Cadáveres exquisitos
A las 21.30 del lunes perdí la esperanza en la humanidad cuando leí por enésima vez a alguien indignado con que hubiera gente no familiarizada con la figura de David Bowie, cuya muerte se había confirmado aquella mañana
A las 21.30 del lunes perdí la esperanza en la humanidad cuando leí por enésima vez a alguien indignado con que hubiera gente no familiarizada con la figura de David Bowie, cuya muerte se había confirmado aquella mañana. Adoro a Bowie, pero no tendría ningún problema en enamorarme de alguien que lo aborreciera o, incluso, que ignorara su obra. Unos lo califican como falta de criterio; otros, desesperación por pillar. Yo lo llamo sensatez. Soy fatal poniendo nombres. No quieren saber cómo se llamaba mi perra. A las 20.15 del martes fui por primera vez a correr al Retiro. Sobre el minuto 12 pensé que me moría. Un desastre. Mi madre se hubiera puesto muy triste y dejaba ropa por tender. Aunque lo peor de todo hubiera sido que el fallecimiento de Bowie, que aún coleaba, casi seguro que opacaba el mío. Nadie iba a preguntar en Twitter quién demonios era yo y qué había hecho en la vida.
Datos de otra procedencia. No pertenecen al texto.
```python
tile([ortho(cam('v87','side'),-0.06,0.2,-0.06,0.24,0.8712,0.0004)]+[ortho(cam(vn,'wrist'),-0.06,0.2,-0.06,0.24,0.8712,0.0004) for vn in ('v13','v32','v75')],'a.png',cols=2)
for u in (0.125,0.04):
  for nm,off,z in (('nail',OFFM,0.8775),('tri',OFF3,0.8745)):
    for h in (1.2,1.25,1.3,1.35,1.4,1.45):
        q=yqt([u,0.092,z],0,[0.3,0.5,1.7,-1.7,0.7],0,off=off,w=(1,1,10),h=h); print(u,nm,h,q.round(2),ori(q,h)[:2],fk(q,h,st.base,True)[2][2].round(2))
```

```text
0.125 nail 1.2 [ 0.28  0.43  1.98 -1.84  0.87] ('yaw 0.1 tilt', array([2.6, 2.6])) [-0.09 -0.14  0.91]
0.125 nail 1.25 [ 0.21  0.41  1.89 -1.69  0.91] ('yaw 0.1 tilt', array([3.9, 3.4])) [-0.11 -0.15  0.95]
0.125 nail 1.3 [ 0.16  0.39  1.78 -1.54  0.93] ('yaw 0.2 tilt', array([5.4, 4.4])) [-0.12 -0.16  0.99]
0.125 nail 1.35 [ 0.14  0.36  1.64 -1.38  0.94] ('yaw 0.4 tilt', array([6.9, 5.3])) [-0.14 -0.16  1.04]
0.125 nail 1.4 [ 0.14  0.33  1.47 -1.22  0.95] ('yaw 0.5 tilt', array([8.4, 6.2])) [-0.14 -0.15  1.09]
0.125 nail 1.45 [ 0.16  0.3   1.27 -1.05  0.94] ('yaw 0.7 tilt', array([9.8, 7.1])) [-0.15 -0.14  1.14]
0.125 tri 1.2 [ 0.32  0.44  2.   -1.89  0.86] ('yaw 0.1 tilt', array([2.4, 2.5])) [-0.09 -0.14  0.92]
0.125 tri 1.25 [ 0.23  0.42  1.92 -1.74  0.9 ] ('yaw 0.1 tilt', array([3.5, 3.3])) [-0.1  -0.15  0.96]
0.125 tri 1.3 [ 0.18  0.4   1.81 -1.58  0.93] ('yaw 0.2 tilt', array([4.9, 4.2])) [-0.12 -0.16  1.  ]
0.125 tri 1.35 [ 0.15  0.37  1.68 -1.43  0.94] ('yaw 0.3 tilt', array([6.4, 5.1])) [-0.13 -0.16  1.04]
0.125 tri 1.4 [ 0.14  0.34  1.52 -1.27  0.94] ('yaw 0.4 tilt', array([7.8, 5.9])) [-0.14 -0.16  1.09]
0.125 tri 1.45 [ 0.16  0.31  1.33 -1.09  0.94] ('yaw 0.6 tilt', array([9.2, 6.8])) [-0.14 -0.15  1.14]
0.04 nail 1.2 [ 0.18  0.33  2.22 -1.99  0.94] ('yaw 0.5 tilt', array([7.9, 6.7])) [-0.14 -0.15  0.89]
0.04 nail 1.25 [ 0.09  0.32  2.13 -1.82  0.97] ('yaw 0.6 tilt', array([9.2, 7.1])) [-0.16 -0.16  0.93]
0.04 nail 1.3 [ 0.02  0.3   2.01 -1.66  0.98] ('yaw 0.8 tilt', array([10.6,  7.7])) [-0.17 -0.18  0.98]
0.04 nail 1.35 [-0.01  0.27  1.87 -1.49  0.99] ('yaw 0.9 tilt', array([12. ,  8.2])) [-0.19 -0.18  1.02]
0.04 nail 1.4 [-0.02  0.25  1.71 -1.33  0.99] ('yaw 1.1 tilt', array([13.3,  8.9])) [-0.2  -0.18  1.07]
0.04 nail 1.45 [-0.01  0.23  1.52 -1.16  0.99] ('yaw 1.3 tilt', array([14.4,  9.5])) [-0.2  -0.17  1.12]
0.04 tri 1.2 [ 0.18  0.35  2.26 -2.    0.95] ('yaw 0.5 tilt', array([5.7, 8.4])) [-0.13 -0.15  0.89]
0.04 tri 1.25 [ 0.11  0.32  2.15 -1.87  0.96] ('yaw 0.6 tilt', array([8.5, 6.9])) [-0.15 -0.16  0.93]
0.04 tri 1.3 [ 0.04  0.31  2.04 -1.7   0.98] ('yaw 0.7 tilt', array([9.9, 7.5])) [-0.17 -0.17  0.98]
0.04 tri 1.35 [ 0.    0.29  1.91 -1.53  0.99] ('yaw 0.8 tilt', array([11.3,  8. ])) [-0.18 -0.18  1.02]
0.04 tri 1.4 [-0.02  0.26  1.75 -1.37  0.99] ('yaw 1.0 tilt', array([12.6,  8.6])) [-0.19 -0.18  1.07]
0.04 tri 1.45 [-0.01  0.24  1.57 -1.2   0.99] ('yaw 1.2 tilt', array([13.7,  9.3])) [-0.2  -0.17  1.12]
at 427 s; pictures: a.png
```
Nadie discutiría acaloradamente sobre cuál de estas columnas debía ser leída en mi sepelio. Finalmente, logré terminar la vuelta al dichoso parque adelantando a un gordo y me fui a un restaurante bueno a celebrarlo. A las 22.15 del miércoles, accidentalmente, comí quinoa. A las 15.20 del jueves salía de casa de Joaquín Sabina. Habíamos pasado 45 minutos hablando de la muerte sin mentarla. Bromeé con que aquello se había parecido a ese juego llamado 'cadáver exquisito' con el que tanto se entretenían Tristan Tzara y compañía. Dije cadáver y Sabina se encendió un Ducados con mi mechero. Nos vamos juntos o separados, pero nos vamos al mismo sitio. Allí, aunque nos odiemos o no nos reconozcamos, nos saludaremos. No habrá nada mejor que hacer.